You could argue my cavalier approach to this time change results from my retired state, and you would be partially correct. Few things happen at set times in my day anymore. But even when my day revolved around “getting to work” and “catching a plane,” I’ve looked at time as a voluntary measurement. I don’t need to order my life by it. For nearly 30 years I have rarely used an alarm clock to make myself get up at a certain time. They exist primarily as safety nets to make sure I don’t oversleep, and usually the mere act of setting a morning alarm will suffice to wake me just prior to the nasty thing interrupting my sleep. I mention all of this not to brag about how wonderfully I deal with time, but to explain a relationship to it which causes me to blow a few gaskets twice a year.

Each year about this time we’re subjected to some of the lamest reportage, critical thinking, and general common sense that we see all year–except for the commensurate period in late winter/early spring when it rears its foolish head and reverses its so-called logic (sometimes). I’m talking about all the nonsense you’ll read about Leaping Forward in time when we go to Daylight Saving Time, and when we Fall Back to Standard Time on the first weekend in November.

“Fall” — manipulated photograph. October 2024.

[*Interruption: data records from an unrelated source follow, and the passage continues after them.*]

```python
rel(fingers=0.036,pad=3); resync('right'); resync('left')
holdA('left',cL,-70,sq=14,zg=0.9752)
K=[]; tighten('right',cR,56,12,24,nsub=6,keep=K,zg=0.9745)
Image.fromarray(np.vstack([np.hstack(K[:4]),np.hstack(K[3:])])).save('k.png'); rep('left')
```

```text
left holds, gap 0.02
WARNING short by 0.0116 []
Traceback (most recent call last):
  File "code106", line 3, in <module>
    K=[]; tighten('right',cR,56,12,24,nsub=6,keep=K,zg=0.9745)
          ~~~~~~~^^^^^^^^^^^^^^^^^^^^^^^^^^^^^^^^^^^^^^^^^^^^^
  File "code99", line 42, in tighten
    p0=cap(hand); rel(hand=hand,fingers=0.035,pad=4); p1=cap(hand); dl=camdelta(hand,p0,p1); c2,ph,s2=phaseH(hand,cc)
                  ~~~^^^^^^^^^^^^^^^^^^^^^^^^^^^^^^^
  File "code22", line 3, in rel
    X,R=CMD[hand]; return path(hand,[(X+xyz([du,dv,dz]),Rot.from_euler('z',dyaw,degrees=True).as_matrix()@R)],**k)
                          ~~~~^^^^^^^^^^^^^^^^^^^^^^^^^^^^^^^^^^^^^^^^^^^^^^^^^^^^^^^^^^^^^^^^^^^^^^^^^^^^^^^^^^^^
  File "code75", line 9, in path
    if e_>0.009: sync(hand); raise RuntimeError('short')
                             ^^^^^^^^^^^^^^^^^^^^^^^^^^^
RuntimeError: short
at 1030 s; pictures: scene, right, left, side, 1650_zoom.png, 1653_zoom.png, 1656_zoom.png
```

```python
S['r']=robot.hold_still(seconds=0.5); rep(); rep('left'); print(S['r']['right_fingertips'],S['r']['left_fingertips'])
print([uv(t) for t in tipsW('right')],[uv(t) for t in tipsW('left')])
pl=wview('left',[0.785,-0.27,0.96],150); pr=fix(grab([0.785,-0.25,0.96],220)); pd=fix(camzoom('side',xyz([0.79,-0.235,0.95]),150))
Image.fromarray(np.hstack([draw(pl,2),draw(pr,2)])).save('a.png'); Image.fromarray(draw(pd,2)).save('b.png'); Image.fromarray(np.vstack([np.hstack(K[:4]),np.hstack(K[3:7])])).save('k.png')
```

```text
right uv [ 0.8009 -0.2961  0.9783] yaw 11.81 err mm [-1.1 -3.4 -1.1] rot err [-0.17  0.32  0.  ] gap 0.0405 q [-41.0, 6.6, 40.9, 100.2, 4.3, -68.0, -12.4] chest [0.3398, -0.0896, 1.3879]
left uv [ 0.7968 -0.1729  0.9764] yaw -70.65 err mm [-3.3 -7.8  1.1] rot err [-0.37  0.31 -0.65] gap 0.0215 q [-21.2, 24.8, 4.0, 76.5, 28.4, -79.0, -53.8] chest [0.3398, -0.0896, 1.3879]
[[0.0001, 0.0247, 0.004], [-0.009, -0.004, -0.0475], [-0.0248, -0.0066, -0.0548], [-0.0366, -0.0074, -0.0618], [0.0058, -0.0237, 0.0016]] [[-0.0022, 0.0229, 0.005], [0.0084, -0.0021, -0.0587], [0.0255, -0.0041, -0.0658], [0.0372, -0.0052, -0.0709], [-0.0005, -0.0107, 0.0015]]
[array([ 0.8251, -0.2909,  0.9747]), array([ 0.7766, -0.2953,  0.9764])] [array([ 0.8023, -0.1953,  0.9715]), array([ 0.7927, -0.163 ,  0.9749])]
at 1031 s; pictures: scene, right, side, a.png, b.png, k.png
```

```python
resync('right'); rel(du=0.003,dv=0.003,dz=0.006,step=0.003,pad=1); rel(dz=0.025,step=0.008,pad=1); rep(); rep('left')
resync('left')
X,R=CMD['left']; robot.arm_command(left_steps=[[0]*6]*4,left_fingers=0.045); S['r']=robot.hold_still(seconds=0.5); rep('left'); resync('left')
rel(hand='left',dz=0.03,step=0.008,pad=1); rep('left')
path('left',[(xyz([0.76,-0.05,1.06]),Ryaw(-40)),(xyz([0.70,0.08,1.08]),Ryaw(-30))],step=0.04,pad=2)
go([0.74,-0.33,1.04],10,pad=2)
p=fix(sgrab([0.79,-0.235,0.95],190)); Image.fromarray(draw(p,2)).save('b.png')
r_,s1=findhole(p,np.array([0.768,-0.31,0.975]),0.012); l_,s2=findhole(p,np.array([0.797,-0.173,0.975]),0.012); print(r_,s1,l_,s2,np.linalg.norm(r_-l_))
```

I’m not talking about the ill effects many people report from the shift in timekeeping. These effects align with everything we know about a body’s rhythms and the general circadian rhythms of most creatures on this planet. One shouldn’t wonder that attempting to stick to a personal schedule which has been artificially shifted an hour would have an impact on the person attempting it. No, what I’m talking about are all the inane things said about Time when earnest people lose their literary way. Here’s an example written by a presumably respected reporter for the New York Times on November 2, 2024, in a morning newsletter I received:

I know, it’s just one hour. How one spends it or doesn’t is hardly determinative of whether they’re making the most of their time on earth. But the scarcity of daylight this time of year does make every hour feel that much more valuable.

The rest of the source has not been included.